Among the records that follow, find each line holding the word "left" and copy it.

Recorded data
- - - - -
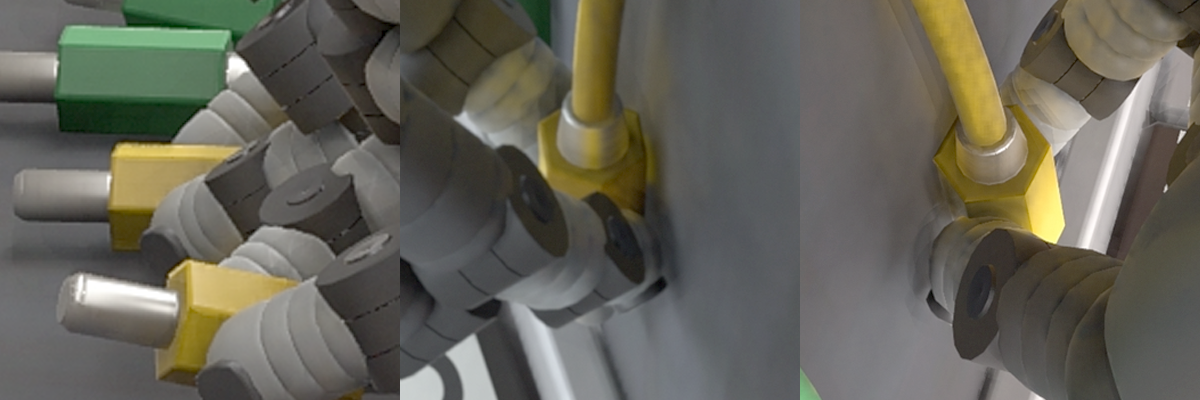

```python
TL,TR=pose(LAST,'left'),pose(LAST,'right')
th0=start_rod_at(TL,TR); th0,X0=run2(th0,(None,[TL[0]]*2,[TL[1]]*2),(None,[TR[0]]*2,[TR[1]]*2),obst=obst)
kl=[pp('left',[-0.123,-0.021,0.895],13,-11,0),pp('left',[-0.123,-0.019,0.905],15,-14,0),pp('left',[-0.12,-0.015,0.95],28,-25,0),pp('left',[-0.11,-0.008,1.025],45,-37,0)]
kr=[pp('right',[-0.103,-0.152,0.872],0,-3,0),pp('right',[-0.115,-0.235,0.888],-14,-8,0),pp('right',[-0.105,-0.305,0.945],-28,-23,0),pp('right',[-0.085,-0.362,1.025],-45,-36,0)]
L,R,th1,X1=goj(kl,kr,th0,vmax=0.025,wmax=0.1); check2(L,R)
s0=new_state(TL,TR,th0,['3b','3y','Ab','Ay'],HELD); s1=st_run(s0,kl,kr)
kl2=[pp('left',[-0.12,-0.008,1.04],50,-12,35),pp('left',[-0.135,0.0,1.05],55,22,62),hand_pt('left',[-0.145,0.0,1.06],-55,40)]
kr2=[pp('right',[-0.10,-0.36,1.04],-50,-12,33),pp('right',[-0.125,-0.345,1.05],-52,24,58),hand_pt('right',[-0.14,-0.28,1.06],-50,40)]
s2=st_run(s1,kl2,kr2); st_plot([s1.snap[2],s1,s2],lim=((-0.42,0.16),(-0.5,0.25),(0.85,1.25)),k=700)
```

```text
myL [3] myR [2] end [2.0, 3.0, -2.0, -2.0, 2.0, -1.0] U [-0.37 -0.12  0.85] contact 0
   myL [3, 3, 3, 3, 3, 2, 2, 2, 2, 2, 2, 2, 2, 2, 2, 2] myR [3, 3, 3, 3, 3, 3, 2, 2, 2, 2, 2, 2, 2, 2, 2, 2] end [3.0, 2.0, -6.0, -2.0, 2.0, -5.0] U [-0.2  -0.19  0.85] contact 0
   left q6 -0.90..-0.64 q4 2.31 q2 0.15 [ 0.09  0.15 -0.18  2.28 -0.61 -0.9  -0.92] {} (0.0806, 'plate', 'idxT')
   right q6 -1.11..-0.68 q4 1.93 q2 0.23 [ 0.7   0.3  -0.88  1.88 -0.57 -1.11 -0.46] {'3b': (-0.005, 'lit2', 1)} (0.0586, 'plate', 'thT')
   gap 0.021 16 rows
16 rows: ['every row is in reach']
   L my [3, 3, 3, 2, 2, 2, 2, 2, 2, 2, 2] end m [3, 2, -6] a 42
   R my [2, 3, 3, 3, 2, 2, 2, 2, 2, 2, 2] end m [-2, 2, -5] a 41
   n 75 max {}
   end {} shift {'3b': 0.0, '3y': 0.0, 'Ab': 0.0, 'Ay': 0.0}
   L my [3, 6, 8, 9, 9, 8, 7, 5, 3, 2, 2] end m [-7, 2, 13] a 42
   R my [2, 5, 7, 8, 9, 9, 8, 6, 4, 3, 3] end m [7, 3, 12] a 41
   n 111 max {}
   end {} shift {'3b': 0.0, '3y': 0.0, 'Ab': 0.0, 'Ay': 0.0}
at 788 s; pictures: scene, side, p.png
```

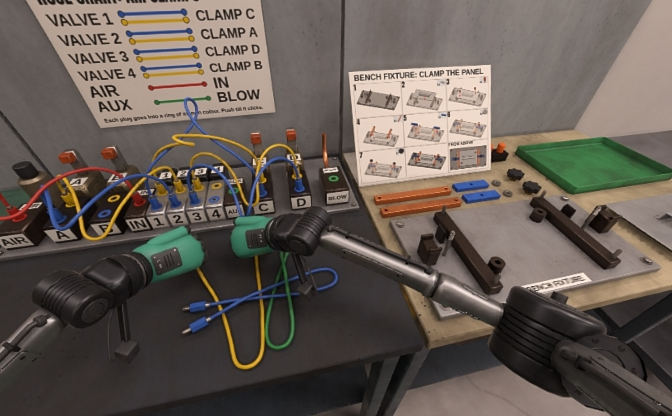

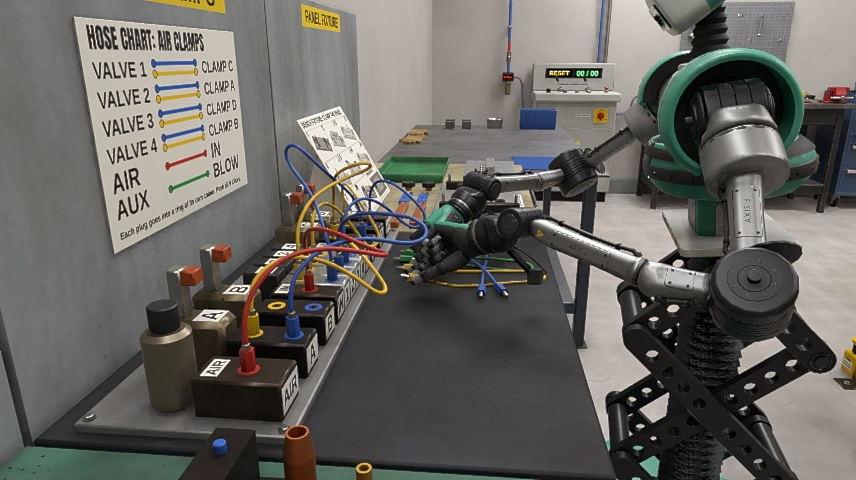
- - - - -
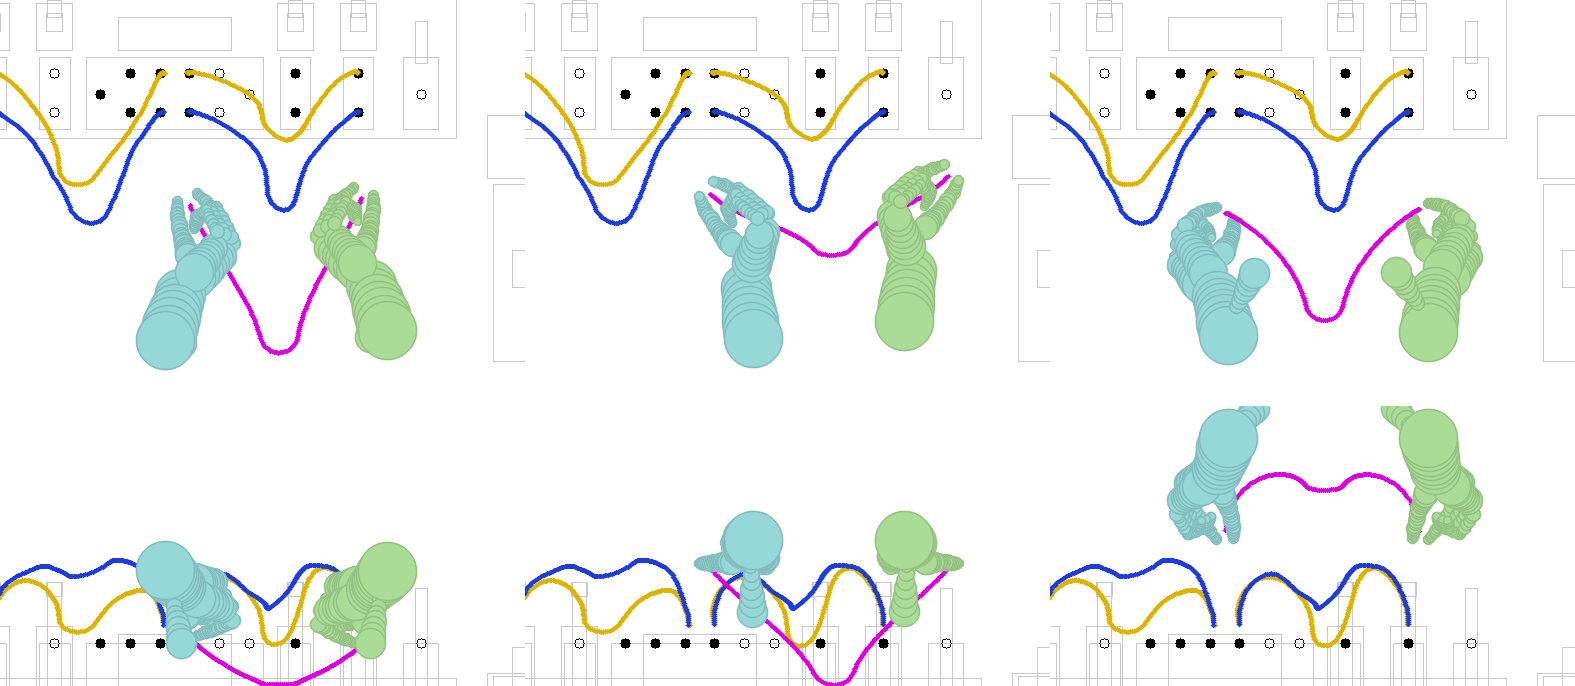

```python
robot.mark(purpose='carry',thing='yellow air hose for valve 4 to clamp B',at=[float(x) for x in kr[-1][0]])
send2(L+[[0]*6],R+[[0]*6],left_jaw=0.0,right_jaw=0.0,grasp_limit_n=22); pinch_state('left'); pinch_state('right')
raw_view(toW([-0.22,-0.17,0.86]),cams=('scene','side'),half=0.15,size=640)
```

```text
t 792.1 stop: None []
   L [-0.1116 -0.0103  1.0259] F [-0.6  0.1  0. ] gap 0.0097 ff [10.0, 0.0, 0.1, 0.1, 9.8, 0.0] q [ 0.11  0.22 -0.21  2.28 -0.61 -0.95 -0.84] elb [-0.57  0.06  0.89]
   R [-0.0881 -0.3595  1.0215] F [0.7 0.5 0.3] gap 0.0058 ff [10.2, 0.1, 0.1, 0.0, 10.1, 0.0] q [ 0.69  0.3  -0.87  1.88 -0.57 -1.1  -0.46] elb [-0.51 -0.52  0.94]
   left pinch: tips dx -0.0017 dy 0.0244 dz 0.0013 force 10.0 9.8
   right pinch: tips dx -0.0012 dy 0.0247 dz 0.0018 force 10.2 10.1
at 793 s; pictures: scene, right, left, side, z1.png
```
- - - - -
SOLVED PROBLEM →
TL,TR=pose(LAST,'left'),pose(LAST,'right')
kl=[pp('left',[-0.123,-0.021,0.895],13,-11,0),pp('left',[-0.123,-0.019,0.905],15,-14,0),pp('left',[-0.12,-0.015,0.95],28,-25,0),pp('left',[-0.11,-0.008,1.025],45,-37,0)]
kl2=[pp('left',[-0.12,-0.008,1.04],50,-12,35),pp('left',[-0.135,0.0,1.05],55,22,62),hand_pt('left',[-0.145,0.0,1.06],-55,40)]
   left q6 -0.90..-0.64 q4 2.31 q2 0.15 [ 0.09  0.15 -0.18  2.28 -0.61 -0.9  -0.92] {} (0.0806, 'plate', 'idxT')
send2(L+[[0]*6],R+[[0]*6],left_jaw=0.0,right_jaw=0.0,grasp_limit_n=22); pinch_state('left'); pinch_state('right')
   left pinch: tips dx -0.0017 dy 0.0244 dz 0.0013 force 10.0 9.8
at 793 s; pictures: scene, right, left, side, z1.png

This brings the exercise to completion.